The Portola Valley Open Space Committee voted Thursday to ask the town council and town attorney for a formal legal opinion and a forensic accounting of the Open Space Fund, citing uncertainty about whether utility-user–tax revenue intended for open-space acquisition can lawfully be used for trail or other maintenance. The motion was made by the committee chair, Carter, and (according to the meeting record) seconded by Gary; it passed by voice vote with no recorded opposition.
Why it matters: Committee members said the town uses the fund to protect and acquire land but has wrestled recently with whether the fund can cover maintenance costs that the general fund has traditionally borne. If the fund’s allowable uses are more restricted than some on the town council assume, reallocating money to maintenance could risk legal challenge or violate the original voter intent that created the utility tax.

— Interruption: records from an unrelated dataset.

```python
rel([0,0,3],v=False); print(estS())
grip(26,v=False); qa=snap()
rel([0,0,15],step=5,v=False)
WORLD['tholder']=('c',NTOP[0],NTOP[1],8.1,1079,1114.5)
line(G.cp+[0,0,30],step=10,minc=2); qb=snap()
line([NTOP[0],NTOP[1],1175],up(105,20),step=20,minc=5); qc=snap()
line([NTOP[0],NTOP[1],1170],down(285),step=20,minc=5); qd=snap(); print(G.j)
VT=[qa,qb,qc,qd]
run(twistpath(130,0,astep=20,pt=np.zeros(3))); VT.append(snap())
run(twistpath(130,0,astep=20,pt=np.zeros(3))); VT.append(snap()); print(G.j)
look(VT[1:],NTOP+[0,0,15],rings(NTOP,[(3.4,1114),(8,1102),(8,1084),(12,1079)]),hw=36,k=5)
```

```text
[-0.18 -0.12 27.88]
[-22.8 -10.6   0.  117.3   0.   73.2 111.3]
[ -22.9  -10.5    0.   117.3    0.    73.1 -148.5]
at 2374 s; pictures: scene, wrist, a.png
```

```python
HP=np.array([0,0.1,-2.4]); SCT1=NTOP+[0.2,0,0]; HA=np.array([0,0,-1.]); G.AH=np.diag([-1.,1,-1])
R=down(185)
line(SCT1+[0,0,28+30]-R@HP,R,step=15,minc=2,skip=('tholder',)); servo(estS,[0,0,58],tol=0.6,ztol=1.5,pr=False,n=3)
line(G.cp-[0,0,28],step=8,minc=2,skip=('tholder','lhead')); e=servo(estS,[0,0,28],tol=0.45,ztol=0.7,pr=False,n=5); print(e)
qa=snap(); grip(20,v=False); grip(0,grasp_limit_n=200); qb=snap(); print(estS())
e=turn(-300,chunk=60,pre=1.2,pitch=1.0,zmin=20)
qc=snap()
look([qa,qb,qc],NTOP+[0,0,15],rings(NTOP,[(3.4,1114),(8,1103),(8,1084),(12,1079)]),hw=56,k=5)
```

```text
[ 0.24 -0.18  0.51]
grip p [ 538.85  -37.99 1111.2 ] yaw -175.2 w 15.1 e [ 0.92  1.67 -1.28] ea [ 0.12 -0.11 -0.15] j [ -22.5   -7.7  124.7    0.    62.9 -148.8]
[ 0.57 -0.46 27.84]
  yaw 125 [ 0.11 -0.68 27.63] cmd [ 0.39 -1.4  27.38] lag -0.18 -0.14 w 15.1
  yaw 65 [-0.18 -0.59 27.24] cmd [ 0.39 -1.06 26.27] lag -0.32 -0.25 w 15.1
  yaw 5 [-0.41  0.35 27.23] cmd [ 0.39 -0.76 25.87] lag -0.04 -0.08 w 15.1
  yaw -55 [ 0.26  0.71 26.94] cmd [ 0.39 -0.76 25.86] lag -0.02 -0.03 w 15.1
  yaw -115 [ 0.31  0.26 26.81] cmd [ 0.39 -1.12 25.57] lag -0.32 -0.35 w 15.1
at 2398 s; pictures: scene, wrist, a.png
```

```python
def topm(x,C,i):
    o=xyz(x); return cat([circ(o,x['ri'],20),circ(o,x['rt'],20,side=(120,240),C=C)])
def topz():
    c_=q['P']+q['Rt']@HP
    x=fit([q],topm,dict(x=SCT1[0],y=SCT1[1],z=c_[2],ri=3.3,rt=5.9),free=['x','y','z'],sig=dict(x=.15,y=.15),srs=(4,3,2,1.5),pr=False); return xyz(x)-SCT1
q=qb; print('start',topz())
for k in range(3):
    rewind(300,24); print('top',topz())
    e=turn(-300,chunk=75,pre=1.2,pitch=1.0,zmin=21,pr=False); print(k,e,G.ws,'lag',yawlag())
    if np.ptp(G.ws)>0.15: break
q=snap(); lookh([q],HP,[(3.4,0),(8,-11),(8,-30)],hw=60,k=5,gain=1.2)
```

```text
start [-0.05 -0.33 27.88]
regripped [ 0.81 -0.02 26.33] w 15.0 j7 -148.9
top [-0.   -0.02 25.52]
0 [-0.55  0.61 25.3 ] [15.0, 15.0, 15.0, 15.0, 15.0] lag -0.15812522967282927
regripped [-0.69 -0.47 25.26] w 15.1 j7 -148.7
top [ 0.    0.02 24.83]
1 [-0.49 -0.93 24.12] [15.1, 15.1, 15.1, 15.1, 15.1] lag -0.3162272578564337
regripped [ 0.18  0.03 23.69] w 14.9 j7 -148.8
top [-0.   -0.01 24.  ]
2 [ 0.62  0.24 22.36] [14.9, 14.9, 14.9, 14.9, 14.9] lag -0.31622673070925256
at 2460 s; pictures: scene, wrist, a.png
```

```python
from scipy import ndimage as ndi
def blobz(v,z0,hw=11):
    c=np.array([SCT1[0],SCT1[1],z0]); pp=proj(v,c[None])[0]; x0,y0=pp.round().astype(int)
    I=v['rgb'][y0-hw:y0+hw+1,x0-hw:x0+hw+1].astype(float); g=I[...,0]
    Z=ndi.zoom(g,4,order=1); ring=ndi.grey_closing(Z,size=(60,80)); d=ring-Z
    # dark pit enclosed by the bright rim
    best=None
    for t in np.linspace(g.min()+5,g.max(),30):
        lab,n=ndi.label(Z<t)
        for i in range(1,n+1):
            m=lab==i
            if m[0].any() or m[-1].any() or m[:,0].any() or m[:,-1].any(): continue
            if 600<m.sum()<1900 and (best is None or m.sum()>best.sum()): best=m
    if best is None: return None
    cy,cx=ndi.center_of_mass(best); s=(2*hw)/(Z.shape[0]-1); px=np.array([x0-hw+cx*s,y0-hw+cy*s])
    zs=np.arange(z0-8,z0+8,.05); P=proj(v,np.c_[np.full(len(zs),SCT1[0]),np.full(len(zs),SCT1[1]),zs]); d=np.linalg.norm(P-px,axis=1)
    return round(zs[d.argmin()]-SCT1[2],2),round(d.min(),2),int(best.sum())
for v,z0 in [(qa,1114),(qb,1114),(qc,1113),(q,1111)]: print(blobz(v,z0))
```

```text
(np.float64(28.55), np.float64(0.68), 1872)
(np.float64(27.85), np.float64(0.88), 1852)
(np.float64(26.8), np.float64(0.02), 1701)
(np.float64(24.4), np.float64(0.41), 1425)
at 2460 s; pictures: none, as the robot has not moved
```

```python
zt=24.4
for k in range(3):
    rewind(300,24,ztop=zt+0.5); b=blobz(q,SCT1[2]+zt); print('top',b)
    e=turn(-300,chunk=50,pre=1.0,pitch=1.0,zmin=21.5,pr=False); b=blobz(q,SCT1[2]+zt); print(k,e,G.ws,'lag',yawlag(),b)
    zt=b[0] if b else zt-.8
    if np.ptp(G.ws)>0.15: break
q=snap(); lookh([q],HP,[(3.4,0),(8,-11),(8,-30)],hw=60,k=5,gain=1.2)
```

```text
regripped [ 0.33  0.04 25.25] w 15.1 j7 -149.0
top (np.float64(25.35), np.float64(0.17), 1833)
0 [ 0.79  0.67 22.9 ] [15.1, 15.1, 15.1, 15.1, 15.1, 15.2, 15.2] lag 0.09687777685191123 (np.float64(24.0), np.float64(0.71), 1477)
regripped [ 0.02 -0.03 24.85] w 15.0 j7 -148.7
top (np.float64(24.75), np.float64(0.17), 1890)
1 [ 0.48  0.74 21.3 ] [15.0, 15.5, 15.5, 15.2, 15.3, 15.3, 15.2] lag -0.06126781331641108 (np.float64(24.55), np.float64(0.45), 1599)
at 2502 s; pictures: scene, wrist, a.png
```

Carter, the committee chair, argued the group should await a formal legal opinion before recommending charter changes. “I think we need to kinda stick to the original guns, which is to say… maintenance… is really a general fund responsibility, and not an open space fund responsibility,” Carter said during the meeting.
Nona, a long-serving committee member, told the panel that prior work by a conservation subcommittee outlined a scope of maintenance that could be eligible for Open Space Fund support if the attorney agrees, but stressed the committee needs better financial transparency to proceed. She noted the committee previously recommended about $45,000 for open-space maintenance in one year and about $65,000 in the next; committee members said they are not sure those recommended amounts were fully spent and asked staff to provide the actual expenditure records.
The committee’s motion asked the town to deliver two items: (1) a legal assessment from the town attorney based on the original voter information that created the utility tax, and (2) a forensic accounting of how Open Space Fund dollars were used in the last two fiscal cycles along with what the general fund paid for related activities. Members said the town’s finance director, Tony McFarland, expects to provide more complete financial data in the back half of the year.
Next steps: The committee will await the town attorney’s written opinion and the requested financial information before considering any charter revisions or formal recommendations to change how the Open Space Fund is used.